With more people on the road celebrating their freedom, there’s also a more significant risk of reckless or unsafe driving. Between 2013 and 2017, the summer months saw nearly 20% more drinking and driving than normal, and distracted driving increased by an average of nearly 10% during this 100-day period each year.
How to Encourage Safe Driving
It’s vitally important to encourage your teens to drive safely. However, it’s equally important to engage in defensive and safe driving as an adult, both to set an example for teenagers and to be able to safely drive and react when on the road.
Here are some tips for safe driving to use both during the 100 deadliest days this summer and throughout the year:
Assess When It’s Unsafe to Drive
If you’re drunk, distracted, or drowsy, it’s unsafe to drive. It’s better to remove yourself from the road rather than pose an unnecessary risk to yourself and others.
- Distracted Driving: Three in five teen accidents are caused by distracted driving, and surprisingly, the leading distractor is other passengers, followed by phone calls and texts. Driving while eating, doing makeup, or any other kind of multi-tasking is also driving distracted. Avoid distractions inside and outside of your car and keep your attention focused on the road and your surroundings when driving.
- Drunk Driving: Teach your teens to drive responsibly and avoid situations where they might be tempted to ride in a car with a driver who is drunk or high. Let them know they can always call you if they need a ride away from a dangerous situation and they’ll get one, lecture-free. It’s better for them to call you and avoid driving drunk than to risk the danger because they’re scared of getting in trouble.
- Drowsy Driving: Drowsy drivers have been shown to have similar levels of impairment as drunk drivers. And the only way to not drive drowsy is to get a good night’s sleep; “cures” like chewing gum or blasting the AC are not real solutions. At Tochta, we strive to help you get a quality night’s sleep every night with our luxury custom mattresses. Road trips and cross-country truck routes are exactly the occasions when drowsy driving is most likely. But with a Tochta custom mattress, you can get a top-quality mattress in virtually any custom size and shape that fits comfortably in your vehicle and also lets you get a great and rejuvenating night’s sleep, decreasing your risk of dangerous drowsy driving.
Wear Your Seatbelt
Seatbelts save thousands of lives each year, and a person wearing one is 45 % less likely to be killed in an accident. CDC statistics show that driving with a seatbelt stops you from being ejected out of a car (which has a 75% chance of death) and halves your chances of getting a severe injury. Teach your teens to wear a seatbelt by first setting a good example and wearing one yourself.
Stay Out of Blind Spots
As a pedestrian or a car driver, you’re just a small blip on the road compared to large vehicles and trucks.

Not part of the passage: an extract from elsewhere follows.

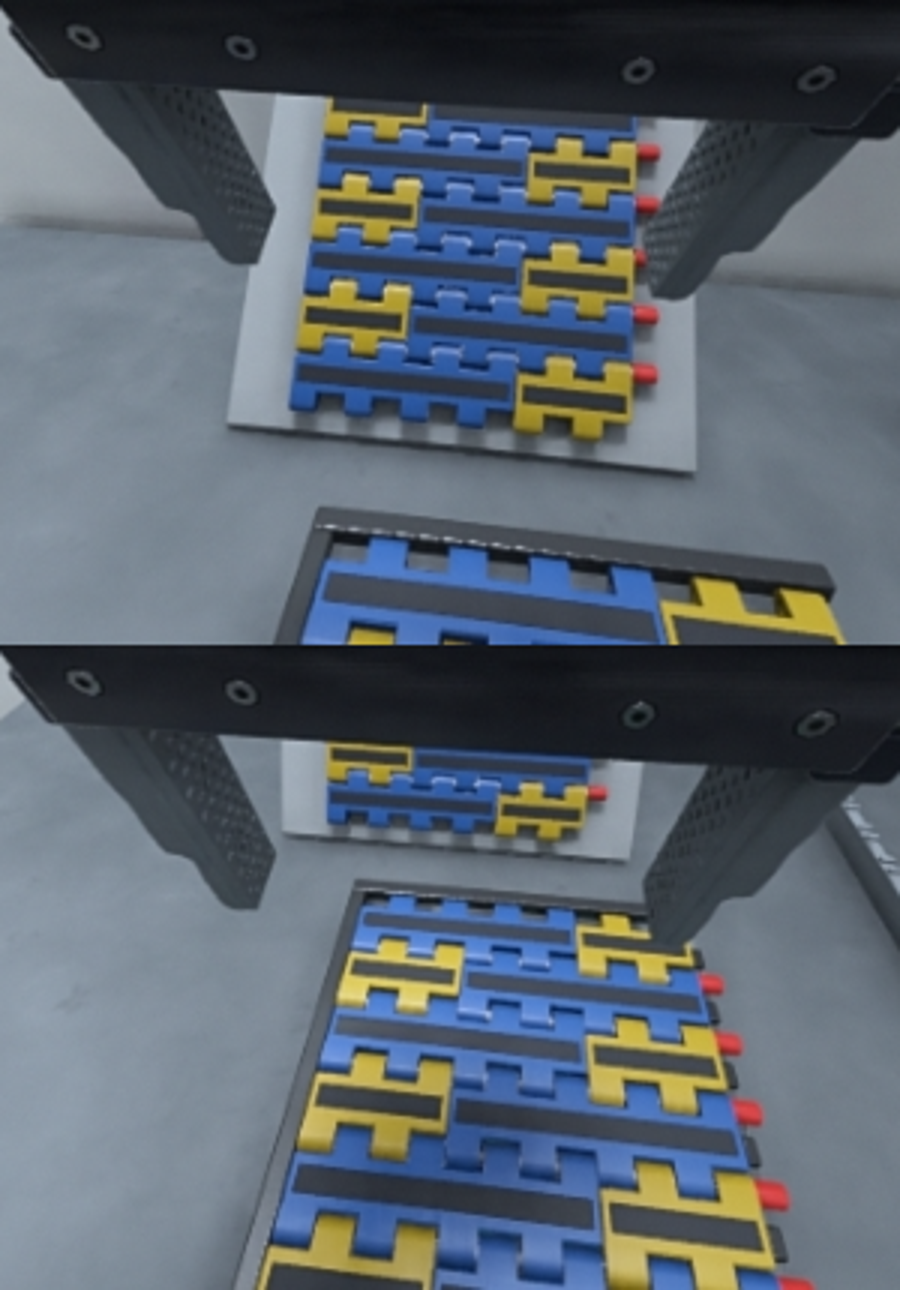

They are higher up than you, too, meaning their range of vision is altered.
The most significant blind spots for trucks are directly behind them, the passenger side (particularly near the door), and anything below six feet tall. Be aware of these spots and try to stay out of them as much as possible.

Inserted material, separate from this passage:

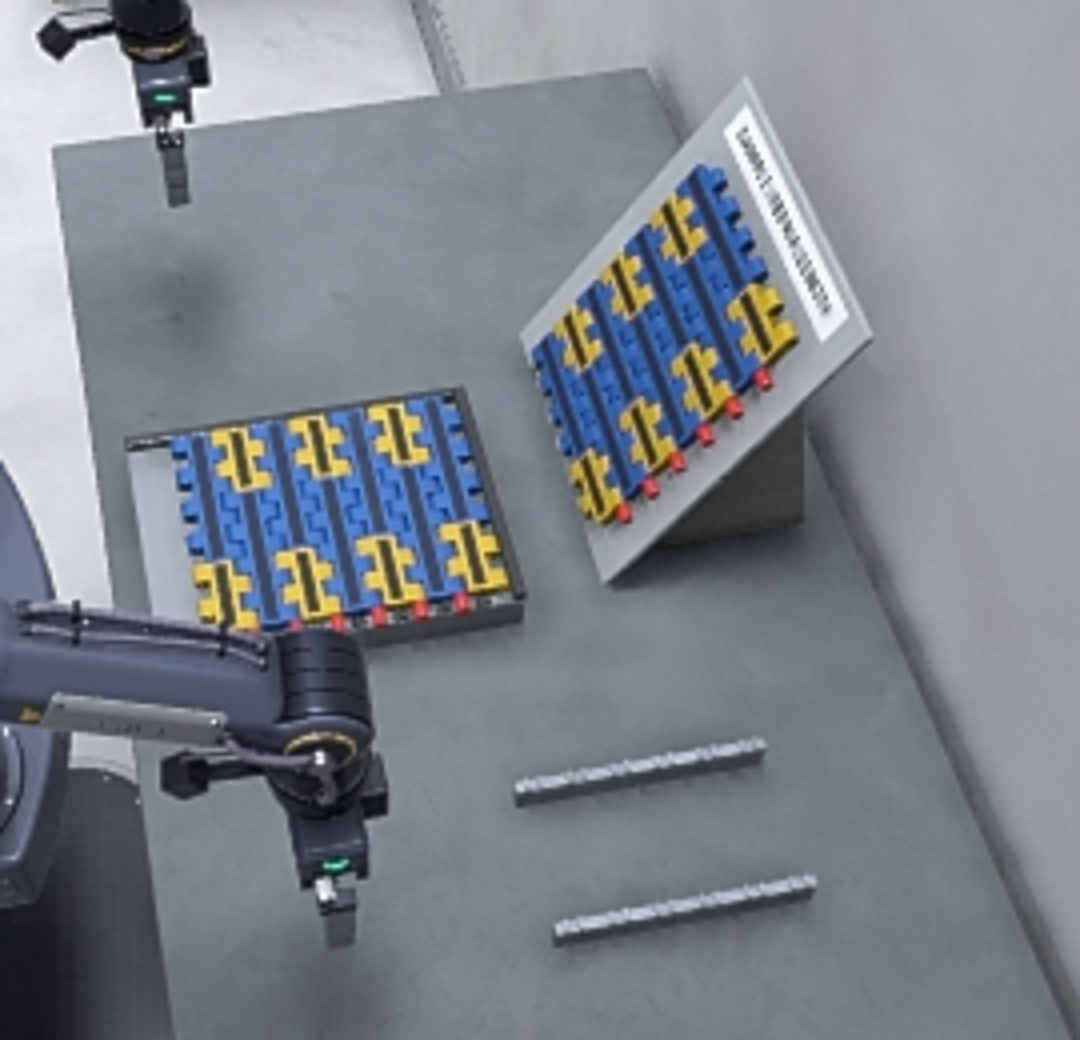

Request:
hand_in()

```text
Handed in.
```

Avoid passing, crossing the road, or driving near trucks and large vehicles when possible so you can both have the space you need to drive safely. When passing is necessary, make sure you can see both of the vehicle’s headlights in your rearview mirror before switching lanes in front of them.
Do Not Speed
Unfortunately, many people have become accustomed to the habit of speeding. But speeding increases the chances you’ll lose control of the car, increases the severity of an accident, and decreases the time you’ll have to react to dangerous situations or obstacles.
In 2018, speeding killed over 9,300 people in the US alone. If you need to get somewhere urgently, don’t speed—leave earlier.
Be Aware of Other Drivers
Being aware of other road users is an essential part of defensive driving. Stay a safe distance from the car in front of you to increase the amount of reaction time you have should they slam on their breaks or crash into something.
Keeping your gaze far ahead instead of becoming preoccupied by only things in your immediate vicinity will also allow you to scan the road and react well in advance. Consider the other drivers on the road and be ready to respond safely if they take any impulsive actions.
The summer can be adventurous, relaxing, and safe all at once if we take the precautions to drive safely and teach our teenagers to do the same.